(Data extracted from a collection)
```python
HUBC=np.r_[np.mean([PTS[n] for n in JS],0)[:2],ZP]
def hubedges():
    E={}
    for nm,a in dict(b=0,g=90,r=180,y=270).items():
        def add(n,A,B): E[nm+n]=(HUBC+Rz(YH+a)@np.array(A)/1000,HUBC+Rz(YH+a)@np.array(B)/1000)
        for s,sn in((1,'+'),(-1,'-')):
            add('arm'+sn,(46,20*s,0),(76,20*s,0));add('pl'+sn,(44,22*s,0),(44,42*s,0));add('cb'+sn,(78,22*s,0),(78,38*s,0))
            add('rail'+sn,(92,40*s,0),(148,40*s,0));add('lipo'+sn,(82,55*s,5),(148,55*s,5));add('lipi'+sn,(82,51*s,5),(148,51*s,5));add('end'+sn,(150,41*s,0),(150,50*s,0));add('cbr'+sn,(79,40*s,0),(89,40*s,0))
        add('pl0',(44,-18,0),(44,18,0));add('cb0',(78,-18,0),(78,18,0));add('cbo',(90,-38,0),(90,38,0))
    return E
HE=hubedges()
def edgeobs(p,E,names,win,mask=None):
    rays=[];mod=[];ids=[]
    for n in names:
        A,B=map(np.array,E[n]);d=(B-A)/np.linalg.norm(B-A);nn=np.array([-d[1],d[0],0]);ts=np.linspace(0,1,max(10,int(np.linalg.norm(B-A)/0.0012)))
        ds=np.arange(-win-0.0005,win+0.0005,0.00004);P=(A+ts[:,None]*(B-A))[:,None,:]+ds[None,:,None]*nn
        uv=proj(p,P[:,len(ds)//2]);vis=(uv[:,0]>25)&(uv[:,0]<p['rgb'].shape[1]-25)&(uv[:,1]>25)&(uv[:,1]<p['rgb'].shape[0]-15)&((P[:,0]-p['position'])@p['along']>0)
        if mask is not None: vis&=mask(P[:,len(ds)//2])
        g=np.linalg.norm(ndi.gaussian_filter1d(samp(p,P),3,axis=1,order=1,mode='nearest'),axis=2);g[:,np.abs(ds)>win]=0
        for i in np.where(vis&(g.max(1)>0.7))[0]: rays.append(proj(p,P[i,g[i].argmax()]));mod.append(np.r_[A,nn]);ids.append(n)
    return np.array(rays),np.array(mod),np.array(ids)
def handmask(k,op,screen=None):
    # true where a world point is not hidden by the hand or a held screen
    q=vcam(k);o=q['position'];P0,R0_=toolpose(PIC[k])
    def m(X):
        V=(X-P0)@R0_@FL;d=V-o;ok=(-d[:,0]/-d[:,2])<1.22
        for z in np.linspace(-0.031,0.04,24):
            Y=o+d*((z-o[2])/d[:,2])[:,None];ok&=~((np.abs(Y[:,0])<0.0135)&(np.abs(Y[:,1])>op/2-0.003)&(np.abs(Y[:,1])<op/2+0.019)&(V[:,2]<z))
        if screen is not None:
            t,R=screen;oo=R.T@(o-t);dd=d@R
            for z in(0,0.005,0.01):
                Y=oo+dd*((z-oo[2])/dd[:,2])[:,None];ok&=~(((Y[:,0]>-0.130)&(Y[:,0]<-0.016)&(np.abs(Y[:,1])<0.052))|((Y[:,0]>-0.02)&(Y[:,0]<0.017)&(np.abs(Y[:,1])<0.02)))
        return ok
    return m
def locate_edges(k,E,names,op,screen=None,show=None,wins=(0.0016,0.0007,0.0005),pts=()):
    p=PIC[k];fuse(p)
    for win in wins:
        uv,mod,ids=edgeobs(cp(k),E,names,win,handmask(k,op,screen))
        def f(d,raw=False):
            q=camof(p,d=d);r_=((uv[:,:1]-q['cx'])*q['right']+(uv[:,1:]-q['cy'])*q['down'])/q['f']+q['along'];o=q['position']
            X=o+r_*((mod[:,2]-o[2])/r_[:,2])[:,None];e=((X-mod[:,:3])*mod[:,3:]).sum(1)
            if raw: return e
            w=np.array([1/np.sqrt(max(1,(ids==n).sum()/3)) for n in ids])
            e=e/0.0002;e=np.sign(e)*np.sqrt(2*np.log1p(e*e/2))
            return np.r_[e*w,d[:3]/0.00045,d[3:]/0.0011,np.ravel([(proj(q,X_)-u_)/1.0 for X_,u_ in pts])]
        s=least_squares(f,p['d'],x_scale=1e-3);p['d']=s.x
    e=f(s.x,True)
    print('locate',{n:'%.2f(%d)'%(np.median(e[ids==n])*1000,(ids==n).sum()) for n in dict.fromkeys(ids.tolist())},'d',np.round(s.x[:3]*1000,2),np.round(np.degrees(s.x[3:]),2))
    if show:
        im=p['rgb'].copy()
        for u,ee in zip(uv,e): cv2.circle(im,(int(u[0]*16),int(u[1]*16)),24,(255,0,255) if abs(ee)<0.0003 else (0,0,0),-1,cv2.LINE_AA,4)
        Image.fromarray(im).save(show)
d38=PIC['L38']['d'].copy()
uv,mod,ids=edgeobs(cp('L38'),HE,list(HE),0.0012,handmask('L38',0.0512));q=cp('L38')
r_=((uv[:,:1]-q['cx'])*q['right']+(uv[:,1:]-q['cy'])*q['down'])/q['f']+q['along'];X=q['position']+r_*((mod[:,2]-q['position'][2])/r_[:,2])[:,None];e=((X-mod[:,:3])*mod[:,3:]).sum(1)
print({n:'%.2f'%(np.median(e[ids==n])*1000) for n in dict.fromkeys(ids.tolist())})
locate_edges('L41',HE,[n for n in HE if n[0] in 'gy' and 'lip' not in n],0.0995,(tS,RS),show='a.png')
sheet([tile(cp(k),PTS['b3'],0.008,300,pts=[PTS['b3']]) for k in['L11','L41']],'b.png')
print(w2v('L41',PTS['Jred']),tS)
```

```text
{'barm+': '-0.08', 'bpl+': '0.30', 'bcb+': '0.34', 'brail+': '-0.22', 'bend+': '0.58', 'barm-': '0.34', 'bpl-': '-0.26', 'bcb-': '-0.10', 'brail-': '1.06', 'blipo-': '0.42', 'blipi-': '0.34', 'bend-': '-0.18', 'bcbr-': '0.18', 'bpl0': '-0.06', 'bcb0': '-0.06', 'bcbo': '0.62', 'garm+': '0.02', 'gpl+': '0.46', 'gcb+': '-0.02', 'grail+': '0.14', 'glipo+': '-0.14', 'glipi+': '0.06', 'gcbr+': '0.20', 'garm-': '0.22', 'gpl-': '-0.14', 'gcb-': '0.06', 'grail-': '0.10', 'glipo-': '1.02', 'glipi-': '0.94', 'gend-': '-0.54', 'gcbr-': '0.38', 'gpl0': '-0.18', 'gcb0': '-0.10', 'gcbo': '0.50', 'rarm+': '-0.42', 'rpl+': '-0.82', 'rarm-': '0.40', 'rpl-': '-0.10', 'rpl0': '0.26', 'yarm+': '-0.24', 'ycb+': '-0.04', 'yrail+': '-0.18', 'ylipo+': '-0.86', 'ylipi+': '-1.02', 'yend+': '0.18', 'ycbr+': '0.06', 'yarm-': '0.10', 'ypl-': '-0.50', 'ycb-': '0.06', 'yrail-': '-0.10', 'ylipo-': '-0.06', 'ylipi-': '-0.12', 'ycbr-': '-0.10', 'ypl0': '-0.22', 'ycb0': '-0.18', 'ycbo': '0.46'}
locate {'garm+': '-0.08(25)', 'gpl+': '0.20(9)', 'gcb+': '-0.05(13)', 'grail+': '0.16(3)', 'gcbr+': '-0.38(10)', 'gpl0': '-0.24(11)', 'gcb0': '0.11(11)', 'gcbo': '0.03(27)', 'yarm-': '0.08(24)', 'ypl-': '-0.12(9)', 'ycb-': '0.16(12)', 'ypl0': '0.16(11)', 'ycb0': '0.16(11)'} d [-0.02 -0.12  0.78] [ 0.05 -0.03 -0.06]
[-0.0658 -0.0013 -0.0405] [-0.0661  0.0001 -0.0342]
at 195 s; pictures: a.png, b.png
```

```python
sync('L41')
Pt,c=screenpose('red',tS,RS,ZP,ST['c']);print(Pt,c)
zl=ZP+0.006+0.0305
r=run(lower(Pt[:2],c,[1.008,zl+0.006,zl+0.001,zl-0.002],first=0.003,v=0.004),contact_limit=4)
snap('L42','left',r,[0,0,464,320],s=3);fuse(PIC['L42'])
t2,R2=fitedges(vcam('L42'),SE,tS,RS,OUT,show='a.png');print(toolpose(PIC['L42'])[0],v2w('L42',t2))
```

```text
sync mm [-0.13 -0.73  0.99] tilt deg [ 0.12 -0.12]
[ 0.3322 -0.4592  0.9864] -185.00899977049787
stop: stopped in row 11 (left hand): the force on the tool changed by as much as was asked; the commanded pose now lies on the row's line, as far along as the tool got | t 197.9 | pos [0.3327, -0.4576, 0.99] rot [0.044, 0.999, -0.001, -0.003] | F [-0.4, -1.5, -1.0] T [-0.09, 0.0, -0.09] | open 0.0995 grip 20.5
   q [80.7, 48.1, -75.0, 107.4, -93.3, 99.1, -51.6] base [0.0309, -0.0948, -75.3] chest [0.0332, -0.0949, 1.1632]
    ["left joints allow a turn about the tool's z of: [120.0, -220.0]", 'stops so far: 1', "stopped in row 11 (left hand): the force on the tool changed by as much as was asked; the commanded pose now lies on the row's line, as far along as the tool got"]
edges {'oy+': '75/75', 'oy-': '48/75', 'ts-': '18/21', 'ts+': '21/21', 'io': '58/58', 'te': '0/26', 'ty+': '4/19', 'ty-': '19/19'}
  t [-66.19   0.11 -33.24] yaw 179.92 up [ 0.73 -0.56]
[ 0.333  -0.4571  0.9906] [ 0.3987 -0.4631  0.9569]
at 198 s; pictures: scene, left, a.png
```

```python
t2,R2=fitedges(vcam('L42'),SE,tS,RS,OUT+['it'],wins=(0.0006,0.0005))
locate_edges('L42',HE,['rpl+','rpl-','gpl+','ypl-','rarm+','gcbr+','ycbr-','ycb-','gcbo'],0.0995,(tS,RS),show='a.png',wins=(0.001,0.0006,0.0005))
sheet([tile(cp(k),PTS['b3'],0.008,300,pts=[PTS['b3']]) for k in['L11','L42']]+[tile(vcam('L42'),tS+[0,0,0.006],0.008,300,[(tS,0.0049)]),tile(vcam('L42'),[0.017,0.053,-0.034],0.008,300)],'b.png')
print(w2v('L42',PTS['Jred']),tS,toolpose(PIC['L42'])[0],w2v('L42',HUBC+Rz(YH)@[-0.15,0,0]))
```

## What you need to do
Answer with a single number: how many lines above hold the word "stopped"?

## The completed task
2